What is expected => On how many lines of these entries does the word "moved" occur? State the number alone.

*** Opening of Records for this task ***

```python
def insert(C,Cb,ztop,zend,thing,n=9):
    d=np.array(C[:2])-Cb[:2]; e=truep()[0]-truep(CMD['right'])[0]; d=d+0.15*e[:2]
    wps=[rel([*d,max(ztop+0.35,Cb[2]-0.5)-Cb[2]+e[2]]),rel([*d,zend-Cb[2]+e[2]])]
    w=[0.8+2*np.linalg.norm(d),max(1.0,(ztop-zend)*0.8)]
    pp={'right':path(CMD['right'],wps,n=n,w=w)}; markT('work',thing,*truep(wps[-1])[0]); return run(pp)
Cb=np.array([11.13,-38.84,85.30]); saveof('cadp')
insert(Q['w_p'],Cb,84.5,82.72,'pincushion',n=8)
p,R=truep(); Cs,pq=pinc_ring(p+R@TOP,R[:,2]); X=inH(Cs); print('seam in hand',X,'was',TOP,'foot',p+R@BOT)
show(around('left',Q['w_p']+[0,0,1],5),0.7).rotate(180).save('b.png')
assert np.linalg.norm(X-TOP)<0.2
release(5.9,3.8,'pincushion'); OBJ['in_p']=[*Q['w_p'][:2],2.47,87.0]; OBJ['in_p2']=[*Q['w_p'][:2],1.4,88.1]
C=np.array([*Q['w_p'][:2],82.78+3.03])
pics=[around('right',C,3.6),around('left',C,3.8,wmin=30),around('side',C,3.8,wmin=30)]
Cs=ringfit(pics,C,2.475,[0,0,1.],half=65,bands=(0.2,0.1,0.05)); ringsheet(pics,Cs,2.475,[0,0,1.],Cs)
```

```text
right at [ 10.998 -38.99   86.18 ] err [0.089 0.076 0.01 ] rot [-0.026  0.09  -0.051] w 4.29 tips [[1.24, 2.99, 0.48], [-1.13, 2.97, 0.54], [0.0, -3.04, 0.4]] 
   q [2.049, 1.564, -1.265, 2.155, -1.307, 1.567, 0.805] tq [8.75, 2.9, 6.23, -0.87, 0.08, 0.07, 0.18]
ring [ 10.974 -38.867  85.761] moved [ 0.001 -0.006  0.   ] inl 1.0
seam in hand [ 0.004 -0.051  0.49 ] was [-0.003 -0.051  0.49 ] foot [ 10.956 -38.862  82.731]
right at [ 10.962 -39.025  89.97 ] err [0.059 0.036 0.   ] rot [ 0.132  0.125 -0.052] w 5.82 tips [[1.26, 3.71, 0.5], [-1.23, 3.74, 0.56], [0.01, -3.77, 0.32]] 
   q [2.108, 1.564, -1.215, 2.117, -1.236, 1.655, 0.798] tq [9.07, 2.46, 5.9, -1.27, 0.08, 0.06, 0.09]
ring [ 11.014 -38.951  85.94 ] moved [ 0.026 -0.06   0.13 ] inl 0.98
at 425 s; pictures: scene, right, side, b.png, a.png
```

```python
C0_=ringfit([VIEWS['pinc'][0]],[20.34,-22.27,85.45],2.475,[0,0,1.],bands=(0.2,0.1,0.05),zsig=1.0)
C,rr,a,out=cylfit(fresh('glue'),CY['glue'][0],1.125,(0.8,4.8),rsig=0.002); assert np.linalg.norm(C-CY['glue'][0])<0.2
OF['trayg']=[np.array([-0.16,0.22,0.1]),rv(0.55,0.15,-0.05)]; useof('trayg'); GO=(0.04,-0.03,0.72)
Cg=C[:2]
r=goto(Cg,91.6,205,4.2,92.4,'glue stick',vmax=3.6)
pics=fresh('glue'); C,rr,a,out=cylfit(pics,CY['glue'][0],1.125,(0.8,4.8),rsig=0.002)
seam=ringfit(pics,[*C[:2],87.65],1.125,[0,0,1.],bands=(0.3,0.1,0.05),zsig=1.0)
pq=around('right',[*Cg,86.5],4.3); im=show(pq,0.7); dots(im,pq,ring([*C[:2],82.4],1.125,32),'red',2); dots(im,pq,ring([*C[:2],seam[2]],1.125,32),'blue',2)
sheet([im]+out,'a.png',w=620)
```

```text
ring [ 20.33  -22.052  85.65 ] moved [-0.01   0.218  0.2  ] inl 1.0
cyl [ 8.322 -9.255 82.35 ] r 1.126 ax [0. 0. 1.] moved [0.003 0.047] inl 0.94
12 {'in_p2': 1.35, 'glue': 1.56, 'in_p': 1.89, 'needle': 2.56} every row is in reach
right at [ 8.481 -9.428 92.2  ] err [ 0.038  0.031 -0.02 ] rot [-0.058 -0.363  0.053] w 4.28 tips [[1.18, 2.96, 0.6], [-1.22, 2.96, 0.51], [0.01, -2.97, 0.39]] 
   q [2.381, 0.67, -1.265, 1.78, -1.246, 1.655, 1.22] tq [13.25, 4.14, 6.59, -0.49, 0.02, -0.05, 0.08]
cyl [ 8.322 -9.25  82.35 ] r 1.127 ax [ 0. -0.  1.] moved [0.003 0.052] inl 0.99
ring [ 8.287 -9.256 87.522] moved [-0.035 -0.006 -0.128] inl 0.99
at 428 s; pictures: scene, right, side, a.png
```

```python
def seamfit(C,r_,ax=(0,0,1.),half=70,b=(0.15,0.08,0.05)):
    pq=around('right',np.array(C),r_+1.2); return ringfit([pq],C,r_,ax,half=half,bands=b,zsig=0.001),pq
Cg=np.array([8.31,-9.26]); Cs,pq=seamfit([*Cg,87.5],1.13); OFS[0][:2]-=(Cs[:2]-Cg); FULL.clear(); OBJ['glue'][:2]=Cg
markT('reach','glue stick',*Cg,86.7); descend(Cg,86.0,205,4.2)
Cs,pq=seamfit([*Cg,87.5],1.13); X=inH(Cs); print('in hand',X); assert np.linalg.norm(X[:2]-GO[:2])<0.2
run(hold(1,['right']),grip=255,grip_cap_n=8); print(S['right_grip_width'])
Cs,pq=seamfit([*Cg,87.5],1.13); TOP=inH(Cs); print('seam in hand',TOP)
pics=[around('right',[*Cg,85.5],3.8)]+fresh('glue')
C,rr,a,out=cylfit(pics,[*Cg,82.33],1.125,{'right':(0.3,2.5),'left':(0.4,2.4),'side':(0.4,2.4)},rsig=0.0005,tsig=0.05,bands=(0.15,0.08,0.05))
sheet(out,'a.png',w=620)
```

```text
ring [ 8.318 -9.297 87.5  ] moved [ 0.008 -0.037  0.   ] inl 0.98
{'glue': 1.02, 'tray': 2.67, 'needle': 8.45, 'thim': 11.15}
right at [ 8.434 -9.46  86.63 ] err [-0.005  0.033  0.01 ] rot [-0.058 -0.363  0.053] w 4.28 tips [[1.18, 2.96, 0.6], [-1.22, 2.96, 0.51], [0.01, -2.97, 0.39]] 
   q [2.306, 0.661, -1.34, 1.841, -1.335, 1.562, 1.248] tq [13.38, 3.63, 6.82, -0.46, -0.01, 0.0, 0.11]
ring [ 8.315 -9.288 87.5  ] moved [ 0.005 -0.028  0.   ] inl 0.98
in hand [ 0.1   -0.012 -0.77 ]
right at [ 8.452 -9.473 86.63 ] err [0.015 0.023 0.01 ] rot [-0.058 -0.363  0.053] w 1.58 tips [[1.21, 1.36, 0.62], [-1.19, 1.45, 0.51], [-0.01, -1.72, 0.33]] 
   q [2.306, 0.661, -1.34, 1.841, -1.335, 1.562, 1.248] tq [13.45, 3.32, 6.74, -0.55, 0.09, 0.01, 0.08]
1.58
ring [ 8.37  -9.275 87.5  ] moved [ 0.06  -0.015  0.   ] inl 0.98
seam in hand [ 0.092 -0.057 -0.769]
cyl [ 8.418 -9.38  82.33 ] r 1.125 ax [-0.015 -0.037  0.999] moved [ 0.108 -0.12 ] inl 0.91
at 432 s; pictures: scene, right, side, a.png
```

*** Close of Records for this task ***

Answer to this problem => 10